Whether you love them or loathe them, you cannot deny the huge impact of the Triple S trainer. Introduced as the main footwear for Demna’s first menswear show, the shoes were created in collaboration with footwear designer David Tourniaire-Beauciel, and had an absolute chokehold on the late 2010s. Though they may be divisive, their influence on current day sneaker silhouettes cannot be overstated.

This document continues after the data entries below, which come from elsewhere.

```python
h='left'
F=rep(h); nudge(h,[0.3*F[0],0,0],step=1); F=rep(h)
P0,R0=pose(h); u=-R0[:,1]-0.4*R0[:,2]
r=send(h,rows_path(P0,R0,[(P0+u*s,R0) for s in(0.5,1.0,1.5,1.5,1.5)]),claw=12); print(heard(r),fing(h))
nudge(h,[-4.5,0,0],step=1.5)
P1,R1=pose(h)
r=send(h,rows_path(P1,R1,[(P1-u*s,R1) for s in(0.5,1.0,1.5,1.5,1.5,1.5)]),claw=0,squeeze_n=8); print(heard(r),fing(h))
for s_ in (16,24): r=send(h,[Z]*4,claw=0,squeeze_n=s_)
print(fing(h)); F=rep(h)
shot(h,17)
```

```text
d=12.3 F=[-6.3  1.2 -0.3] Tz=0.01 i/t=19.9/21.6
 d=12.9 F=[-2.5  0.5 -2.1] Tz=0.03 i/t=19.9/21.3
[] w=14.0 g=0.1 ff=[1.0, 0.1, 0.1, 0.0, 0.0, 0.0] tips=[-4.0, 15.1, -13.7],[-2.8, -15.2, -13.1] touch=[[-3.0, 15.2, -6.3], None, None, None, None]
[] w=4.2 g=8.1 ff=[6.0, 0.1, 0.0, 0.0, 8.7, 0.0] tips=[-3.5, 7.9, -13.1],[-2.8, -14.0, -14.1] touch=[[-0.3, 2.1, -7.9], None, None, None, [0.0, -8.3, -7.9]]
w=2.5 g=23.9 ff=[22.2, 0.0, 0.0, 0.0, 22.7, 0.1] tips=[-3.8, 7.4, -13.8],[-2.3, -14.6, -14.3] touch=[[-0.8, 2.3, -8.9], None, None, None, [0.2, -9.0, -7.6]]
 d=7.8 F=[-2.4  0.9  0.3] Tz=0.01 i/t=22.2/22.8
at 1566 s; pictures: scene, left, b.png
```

In the wake of Donald Trump’s (first) election to president, Demna brought out an AW17 men’s collection with the logo of a left-wing Democrat plastered all over it. The logo was a runway success, and showed early on that Demna wasn’t afraid of entering the political conversation – plus the collection even got a co-sign from Bernie Sanders himself.
Taking place in a 360 degree snowglobe-like structure, Balenciaga’s AW22 offering, now dubbed ‘The Snow Show’, was conceived as a comment on the climate crisis, but took on a deeper meaning following Russia’s invasion of Ukraine. “The war in Ukraine has triggered the pain of a past trauma I have carried in me since 1993, when the same thing happened in my country and I became a forever refugee,” Demna commented at the time. Drawing on his experience as a displaced person – having fled Georgia during the Abkhazia conflict of the early 90s – Demna’s AW22 show, with its biting snow and blistering winds, is the defining image of his time at Balenciaga.